To her credit, she remained optimistic. Dorothy Camp had not been raised to accept defeat easily, so as she fished out a rectangular pan from the pantry she announced, “Orange cookies will be just as good as orange balls.”

I stood back in wonderment as she spaced the viscous globs about an inch apart on the ungreased cookie pan. No use in me making any suggestions I thought. A few minutes later she rearranged the refrigerator and placed them inside to set.

“Mom, these will need to be set overnight, OK?” I gathered my jacket and headed for the door. She instructed me to come back in the morning so I could be the first to sample this new and improved holiday treat.

We lived only five minutes away, so I agreed.

The next day I asked Michael if he wanted to join me in experiencing Dot’s new creation, but he declined with a guffaw.

When I arrived, Mom was in a tizzy. She discovered her original mistake. “I used the whole can of frozen orange juice — not just the six ounces like I should have!”

Resourceful as always, she scraped the glutinous lumps back into the large mixing bowl and doubled the other ingredients. Now, all the quantities were exact.

“If you hadn’t been chattering so much, that never would have happened,” she chided as she pried the remaining goop off the pan and handed it to me for washing.

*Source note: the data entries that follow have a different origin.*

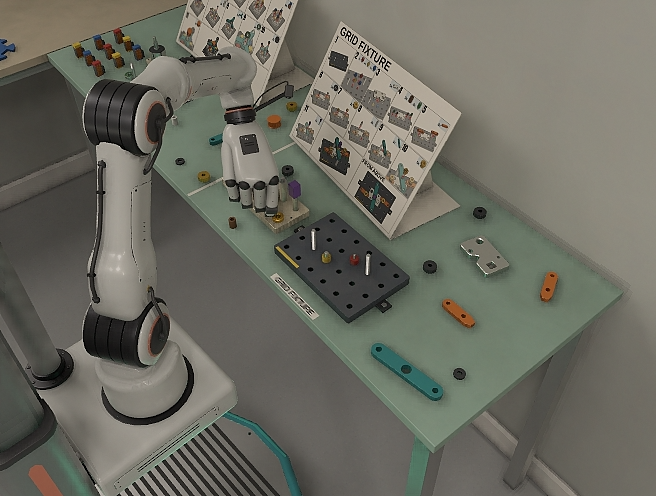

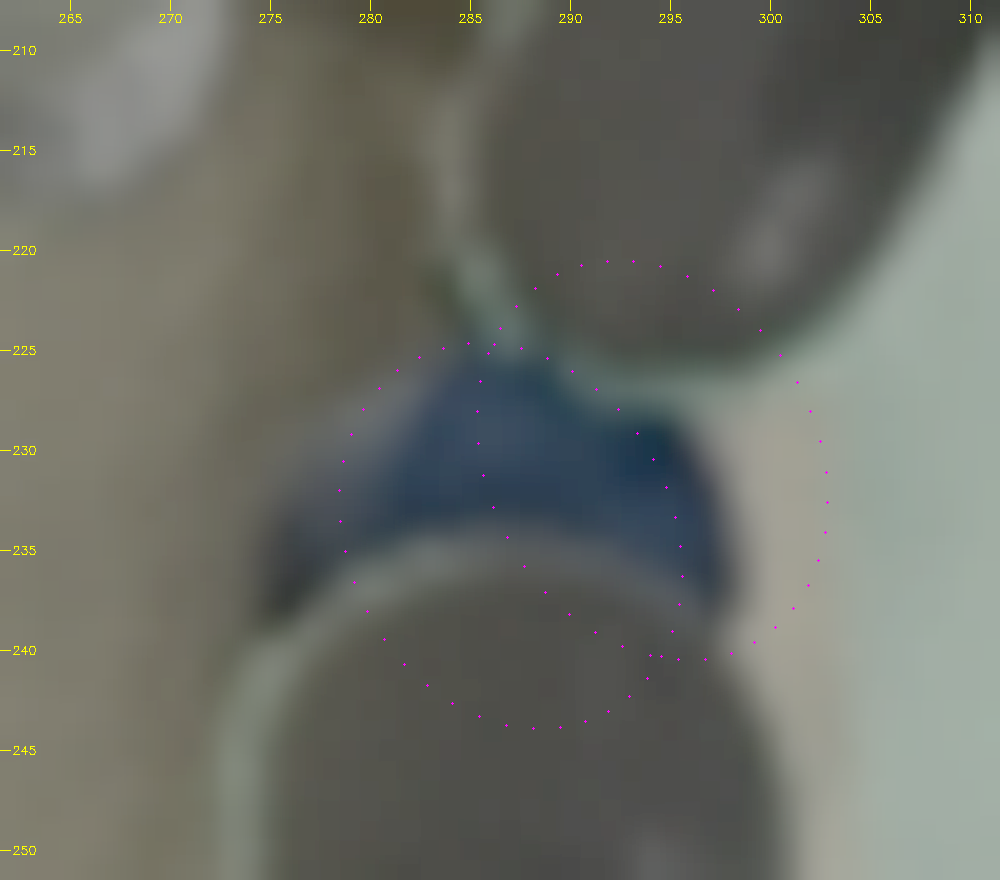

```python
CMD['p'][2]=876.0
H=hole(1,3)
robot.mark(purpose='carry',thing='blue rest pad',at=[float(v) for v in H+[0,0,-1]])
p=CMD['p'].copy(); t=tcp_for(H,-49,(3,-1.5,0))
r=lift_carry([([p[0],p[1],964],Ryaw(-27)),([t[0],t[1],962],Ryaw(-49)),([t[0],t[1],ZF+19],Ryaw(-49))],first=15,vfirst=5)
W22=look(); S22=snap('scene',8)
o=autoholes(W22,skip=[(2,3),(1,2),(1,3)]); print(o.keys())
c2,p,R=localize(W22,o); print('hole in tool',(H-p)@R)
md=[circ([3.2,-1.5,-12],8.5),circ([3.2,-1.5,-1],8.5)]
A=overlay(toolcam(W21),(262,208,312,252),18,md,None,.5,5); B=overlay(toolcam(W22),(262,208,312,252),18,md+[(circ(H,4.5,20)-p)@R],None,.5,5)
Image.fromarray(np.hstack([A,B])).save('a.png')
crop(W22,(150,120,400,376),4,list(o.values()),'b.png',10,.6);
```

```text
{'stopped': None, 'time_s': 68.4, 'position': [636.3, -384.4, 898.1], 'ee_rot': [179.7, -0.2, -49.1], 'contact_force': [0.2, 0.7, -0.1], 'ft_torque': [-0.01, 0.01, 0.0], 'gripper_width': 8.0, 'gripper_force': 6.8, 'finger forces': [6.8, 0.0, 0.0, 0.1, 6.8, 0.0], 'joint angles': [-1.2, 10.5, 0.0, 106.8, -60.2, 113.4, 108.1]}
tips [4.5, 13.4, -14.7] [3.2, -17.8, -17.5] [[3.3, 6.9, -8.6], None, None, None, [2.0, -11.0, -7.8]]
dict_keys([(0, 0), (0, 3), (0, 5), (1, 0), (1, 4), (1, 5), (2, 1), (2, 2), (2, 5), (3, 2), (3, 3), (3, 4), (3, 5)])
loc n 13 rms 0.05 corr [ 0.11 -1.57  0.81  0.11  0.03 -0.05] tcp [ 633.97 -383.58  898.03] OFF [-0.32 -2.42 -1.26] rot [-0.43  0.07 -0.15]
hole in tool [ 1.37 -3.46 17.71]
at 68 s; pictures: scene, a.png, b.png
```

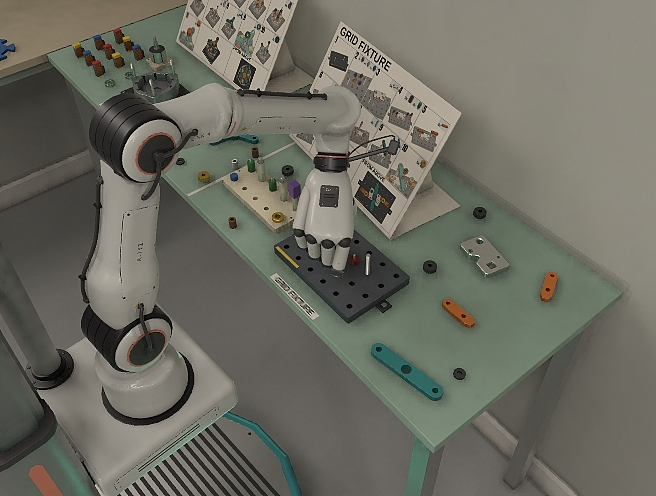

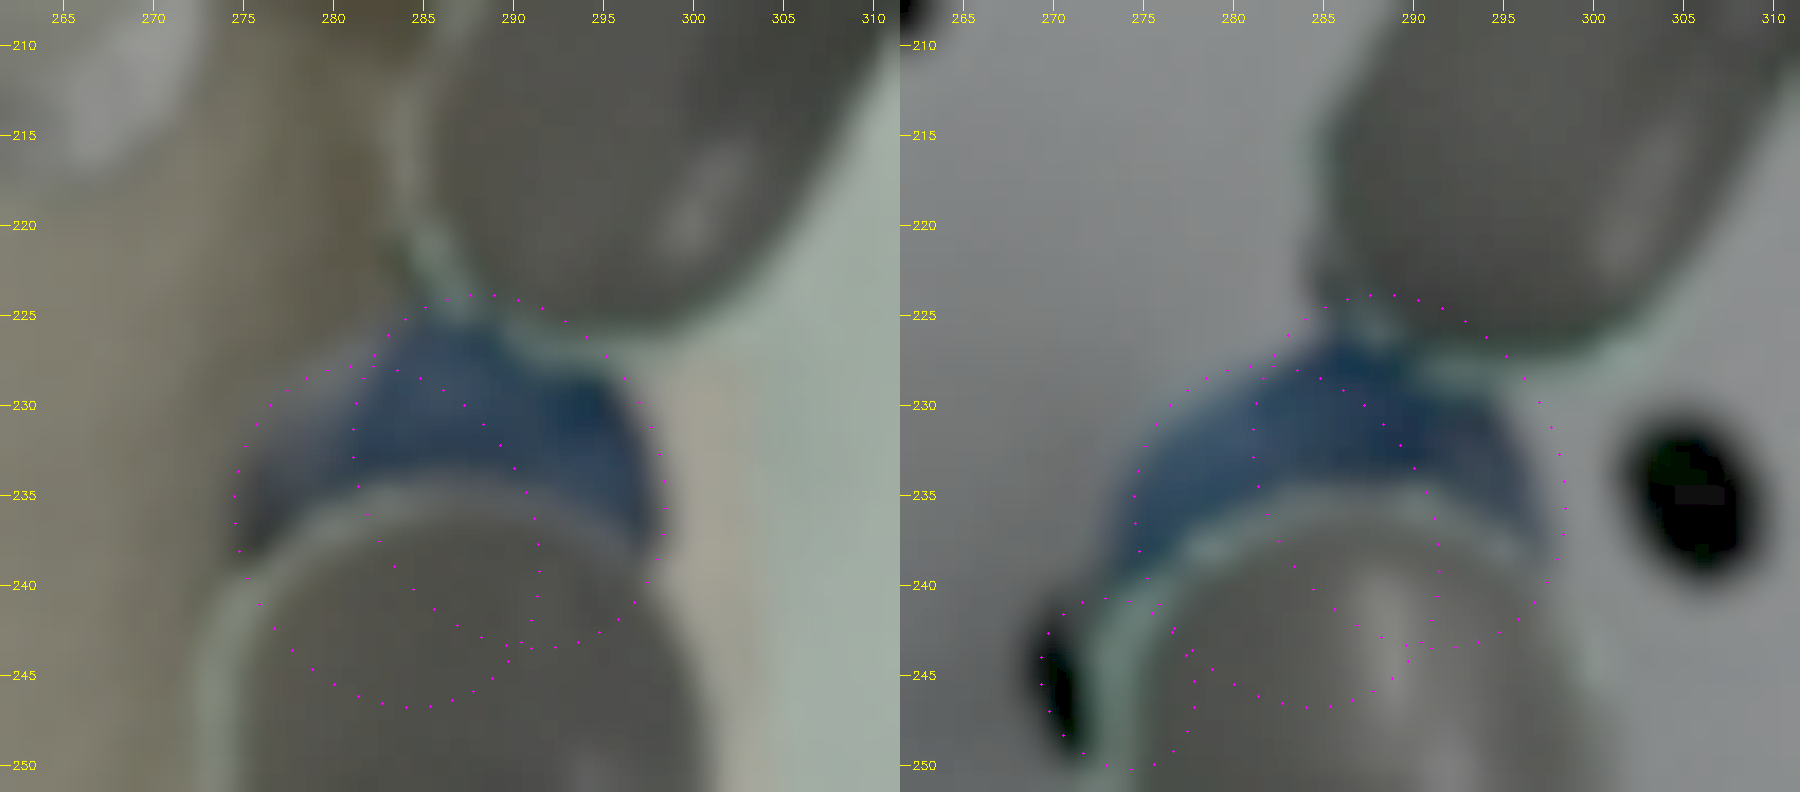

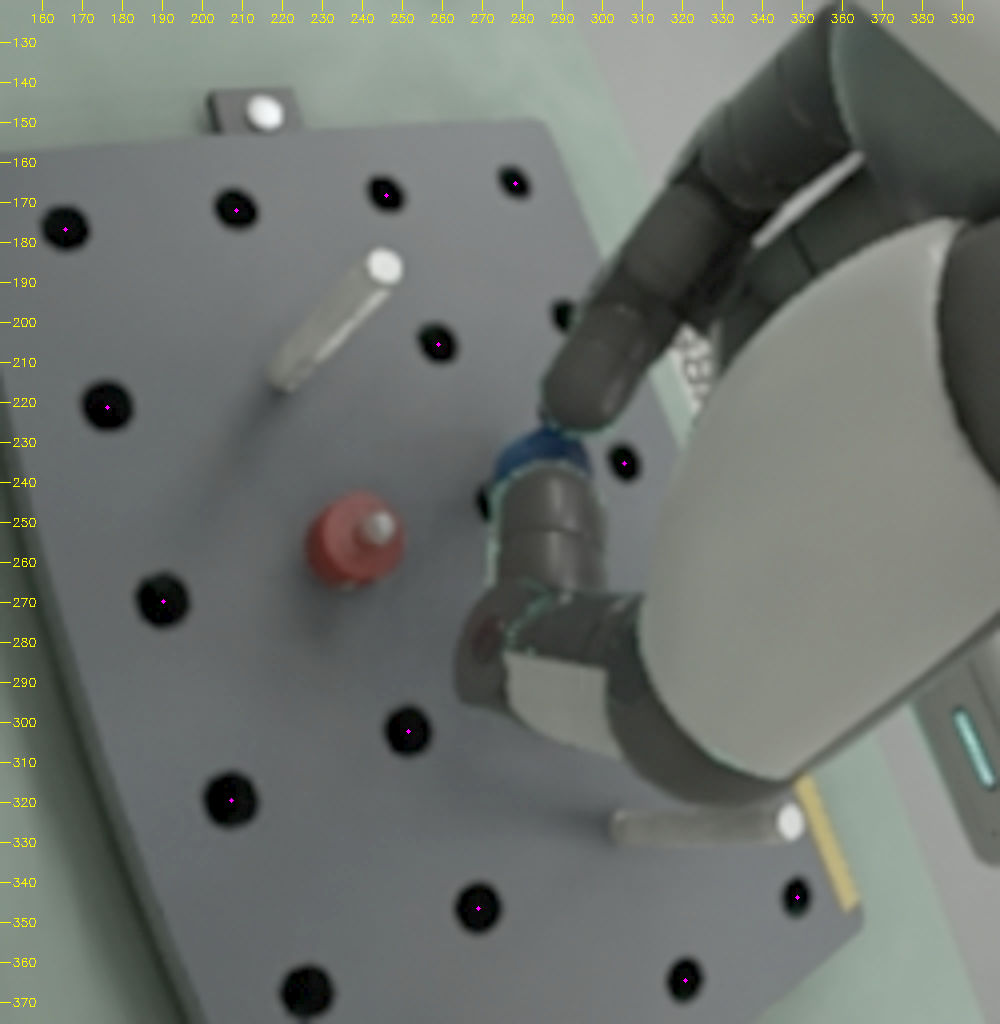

For good measure, she poured into the mixing bowl another cup of white sugar. “You know,” Mom mused, “I could also toss in a bit of shredded coconut. That would thicken it, and would add a little more oomph.”

The last thing you need is any more oomph I thought as I put down the scraping tool I was using to remove the last of the adhesive from the now scratched and dented cookie sheet.

“Oh no!” Mom gave a little cry of shock and pain.

Now what?

She had ripped the aluminum peel-off top containing the coconut and sliced her hand. Blood ran profusely onto the counter but mercifully not into her mixing bowl.

I guided her to the sink and we examined the wound. No big deal. I applied the band-aid while she considered the coconut. “We’ll just leave it out.

“Since I’ve just got one hand, I guess we should make it into a cake.”

How one correlated to the other, I had no idea, but I stood in awe at her enterprising decision.

“But Mom…..,” I trailed off. She was already scooping it into a cake pan and garnishing the top with a package of chopped pecans.

The oven was set to 350 and about 45 minutes later we peeked in through the glass oven window. The pecans were dancing on top of the mixture like a witch’s brew.

“Now, I’ll just let it cool a bit, and then I’m going to put it back into the refrigerator and let it finish setting.”

She said this with such conviction I was almost persuaded this orange ball thing was going to turn out after all.

“Tomorrow, then?” I asked.

She gave me a thumbs-up gesture, and I unlocked the security door and headed out.

I pulled into her driveway early the next morning. She was holding a mug of coffee and was still wearing her pink bathrobe and slippers.

She had already checked on the orange ball/cookie/cake concoction sitting in the refrigerator, and she was curious to see what I thought.

I pulled it out, and it was as if it had put on ten pounds overnight. I set the thing on the counter so we could get a better look. The top of the…this…whatever the hell it was…was as slick as an ice skating rink. And shiny, too.

I gently touched it. It was as hard as cement and was welded to the cake pan. “Do you think we can save it?” Mom whispered the words like a nurse surveying a patient whose wounds were too far gone.

“What, the cake,” I asked incredulously?

“No, the pan.”

It was a foregone conclusion the dessert would not be revived under any circumstances. The fifteen or twenty dollar’s worth of ingredients was gone forever. Good-bye, so long. I’m just glad she didn’t waste the coconut. But the pan?

I wanted no part of resurrecting that pan.

“Mom, I am not going to try to clean that thing. I just about broke my arm trying to scrub down the other. I don’t know if we can even get that stuff out of the pan.”

“OK, honey……Well, you tried,” she said sympathetically.

I jerked my head around to look hard at her. There was something in her tone, in her voice that suggested I had something to do with this orange ball disaster.

“Aww yes, Mom…we’ll do, no — you’ll do — better next year.”